Grandfather. It made the Israelites raise the siege, for they were shocked at having driven them to such an extremity.
Marianne. But it was not their fault, grandfather ; they could not be blamed for it.
Grandfather. True, they, could not be blamed for it, and yet they had caused it. Their conduct in this teaches us that we ought to alter our line of action, if by it we have been even the innocent cause of others having erred.
George. Was there any more war in Elisha's time?
Grandfather. There was. The king of Syria prepared an expedition against Israel. He meant to fall upon them unawares; but, to his surprise, the king of Israel was made acquainted with all his plans. Not once only, nor twice, did this happen, but again and again. The king of Syria was greatly distressed.

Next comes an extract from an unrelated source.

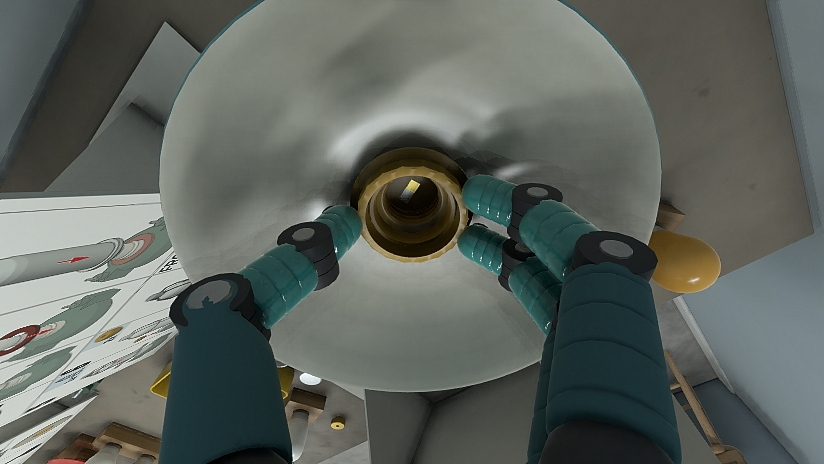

He called his people together, and spoke to them thus :—“ Will ye not shew me which of us is for the king of Israel ?” “ None, my Lord, O king,” one of his servants replied ; “ but Elisha, the prophet that is in Israel, telleth the king of Israel the words that thou speakest in thy bedchamber.” So were these heathens obliged to confess that to the God of Israel all things were known. “Go and spy where he is, that I may send and fetch him," said the king, when he was told who was the informer. When he found out that Elisha was in Dothan, he sent there horses and chariots and a great army—by night they went—and surrounded the city. When the servant of Elisha rose in the morning, and saw the host that compassed the city, he was very much afraid. “ Alas, my master,” he said, “ how shall we do ?” “ Fear not,” the man of God replied, “for they that be with us are more than they that be with them.”
Johnnie. What did he mean by that, grandfather? Was there a large army in Dothan ?

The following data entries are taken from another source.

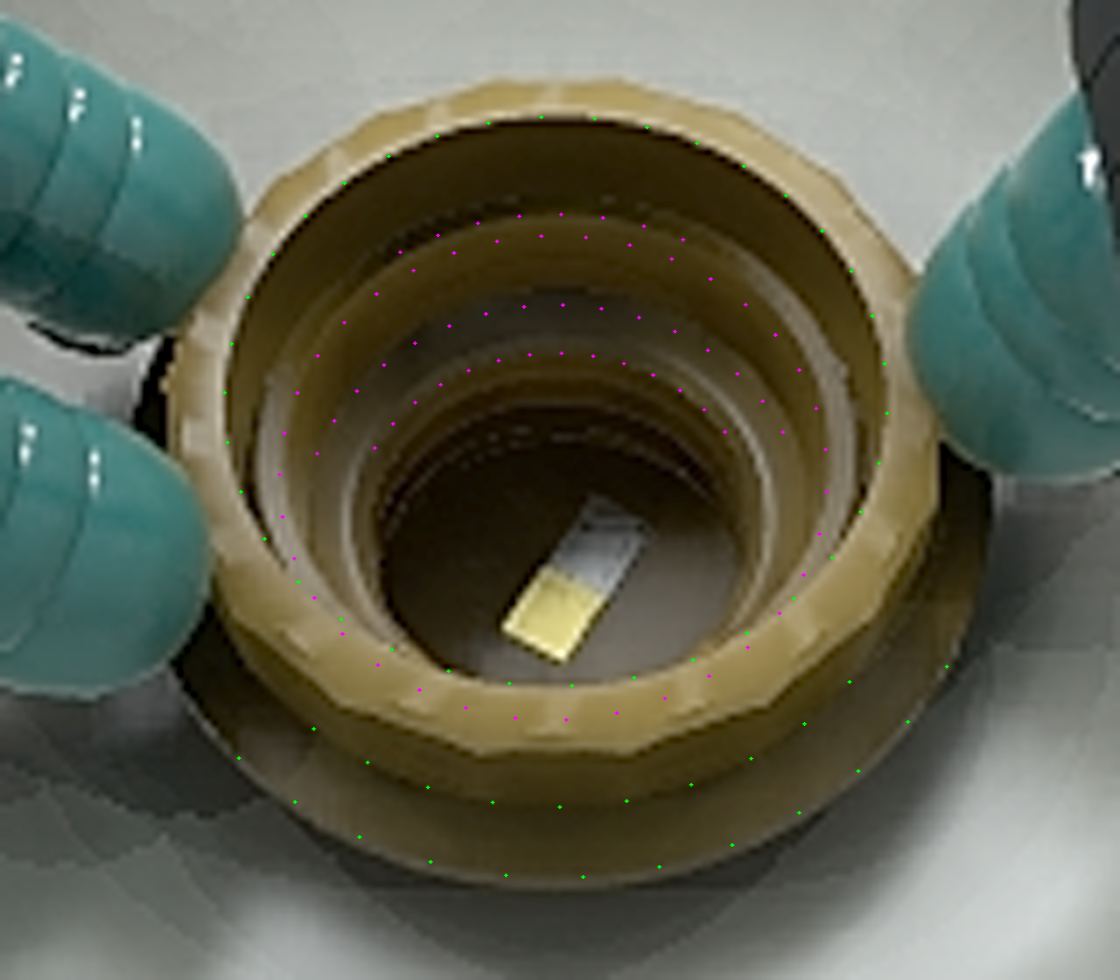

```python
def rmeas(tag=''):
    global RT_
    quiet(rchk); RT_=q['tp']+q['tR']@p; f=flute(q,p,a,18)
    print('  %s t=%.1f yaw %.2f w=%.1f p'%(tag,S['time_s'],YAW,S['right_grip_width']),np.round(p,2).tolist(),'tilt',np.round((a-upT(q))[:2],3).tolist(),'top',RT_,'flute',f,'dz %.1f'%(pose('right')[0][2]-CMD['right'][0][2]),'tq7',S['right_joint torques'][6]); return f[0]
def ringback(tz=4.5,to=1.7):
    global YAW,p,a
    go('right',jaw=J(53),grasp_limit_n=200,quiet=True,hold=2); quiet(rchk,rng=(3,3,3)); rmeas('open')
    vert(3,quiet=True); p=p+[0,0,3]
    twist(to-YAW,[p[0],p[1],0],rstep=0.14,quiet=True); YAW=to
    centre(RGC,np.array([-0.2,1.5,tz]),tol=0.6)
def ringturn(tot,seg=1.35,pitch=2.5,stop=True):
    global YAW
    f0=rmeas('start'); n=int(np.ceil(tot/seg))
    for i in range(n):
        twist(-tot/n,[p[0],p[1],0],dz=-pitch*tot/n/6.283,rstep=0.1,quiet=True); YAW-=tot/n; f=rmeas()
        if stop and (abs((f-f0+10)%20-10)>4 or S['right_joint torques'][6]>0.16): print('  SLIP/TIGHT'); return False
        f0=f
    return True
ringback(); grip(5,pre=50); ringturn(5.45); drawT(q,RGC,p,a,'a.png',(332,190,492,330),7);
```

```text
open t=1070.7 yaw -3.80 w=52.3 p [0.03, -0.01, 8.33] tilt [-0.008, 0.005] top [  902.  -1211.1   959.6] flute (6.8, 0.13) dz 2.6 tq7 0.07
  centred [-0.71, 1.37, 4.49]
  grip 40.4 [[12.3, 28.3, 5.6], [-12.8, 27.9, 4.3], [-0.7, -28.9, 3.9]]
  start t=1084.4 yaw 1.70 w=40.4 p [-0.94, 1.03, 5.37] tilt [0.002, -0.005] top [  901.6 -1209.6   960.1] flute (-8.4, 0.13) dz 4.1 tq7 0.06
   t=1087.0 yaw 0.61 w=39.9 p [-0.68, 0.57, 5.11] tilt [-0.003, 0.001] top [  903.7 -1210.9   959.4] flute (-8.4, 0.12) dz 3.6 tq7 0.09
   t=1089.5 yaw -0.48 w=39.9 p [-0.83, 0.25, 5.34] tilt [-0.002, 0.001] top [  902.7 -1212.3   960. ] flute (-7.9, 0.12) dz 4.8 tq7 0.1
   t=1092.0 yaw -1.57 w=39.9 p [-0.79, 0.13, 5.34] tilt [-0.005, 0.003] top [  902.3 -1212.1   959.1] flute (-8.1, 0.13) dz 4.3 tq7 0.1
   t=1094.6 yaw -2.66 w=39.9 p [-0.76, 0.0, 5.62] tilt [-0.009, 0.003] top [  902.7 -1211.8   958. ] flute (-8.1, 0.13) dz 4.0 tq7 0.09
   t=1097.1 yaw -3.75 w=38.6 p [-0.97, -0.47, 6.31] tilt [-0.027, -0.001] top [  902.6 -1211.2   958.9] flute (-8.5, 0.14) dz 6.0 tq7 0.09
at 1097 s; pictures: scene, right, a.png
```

Grandfather. He meant that God was on his side. He prayed that the eyes of his servant might be opened, that he might see how the God of Israel protected his faithful people. The eyes of the young man were opened, and he saw the mountain full of horses and chariots of fire round about the prophet. Then Elisha prayed that the people of Syria might be smitten with blindness. The prayer was granted. Then not knowing where they were going, they suffered themselves to be led to Samaria.

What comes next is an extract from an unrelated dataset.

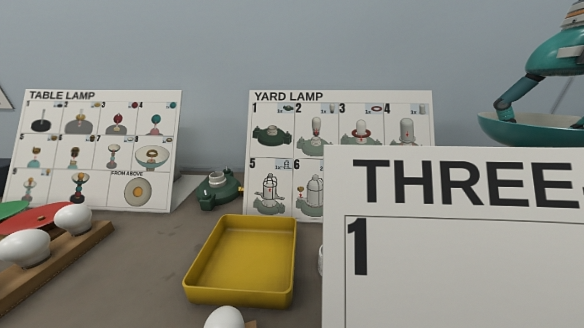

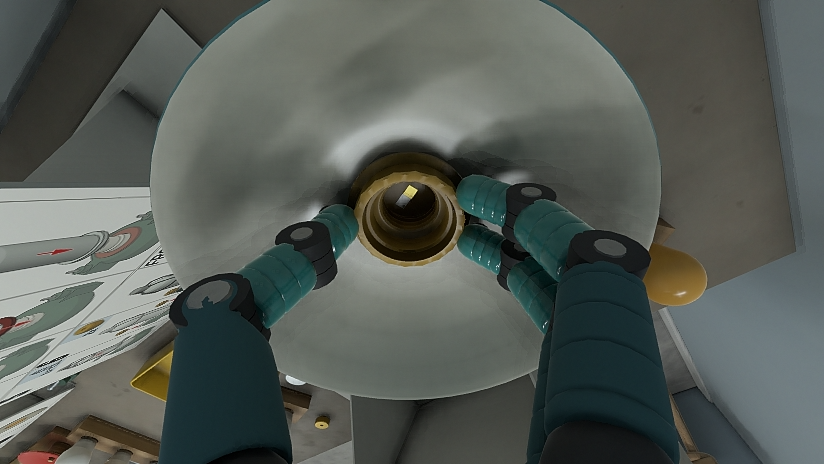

Johnnie. Where was Samaria ? Grandfather. It was the capital of the kingdom of Israel. When the Syrians entered it, in answer to the prayer of Elisha, their eyes were again opened, and they saw themselves entirely in the power of the king of Israel. Jehoram was doubtless both pleased and surprised when he saw his enemies in his power. “My father, shall I smite them ?” he said to Elisha. But this the prophet forbade. “ Set bread and water before them," he said, “ that they may eat and drink and go to their
master.” Jehoram obeyed the command of the prophet. He treated the Syrians kindly, and sent them away safely. Elisha here sets us an example of doing good to them that hate us.
Marianne. The Syrians would not try to take Elisha again?
Grandfather. We are told that in consequence of this failure, “ the bands of Syria came no more into the land of Israel.” But we are immediately afterwards told that Benhadad, king of Syria, assembled all his armies, and laid siege to Samaria. The people within the city were reduced to great extremities. Food was so scarce that an ass' head was sold for five pounds, and a small quantity of coarse grain for five pieces of silver, each piece of silver being about the value of halfa-crown.
Johnnie. An ass' head, grandfather! we do not eat asses. They would not be good for food ?
Grandfather. In time of famine, my boy, people are glad to eat anything that can satisfy hunger. When we hear of what others have suffered from want of food, it ought to teach us thankfulness that we have abundance. While the city of Samaria was in this state of distress, as the king was walking along, a woman cried to him, “ Help, my lord, 0 king.” “ If the Lord do not help thee," said the king, “ whence shall I help thee?” He thought she asked for food, and he had none to give her. “ What aileth thee ?” he said to her. The woman told her tale, and it was a
very sad one. She and one of her neighbours had made an agreement that they would kill and eat their children. This woman who was speaking to the king had killed her son ; but when they had eaten him, her neighbour refused to fulfil her part of the agreement. When the king heard these words, he rent his clothes and said in anger, “ God do so and more also to me if the head of Elisha, the son of Shaphat, shall stand on him this day.”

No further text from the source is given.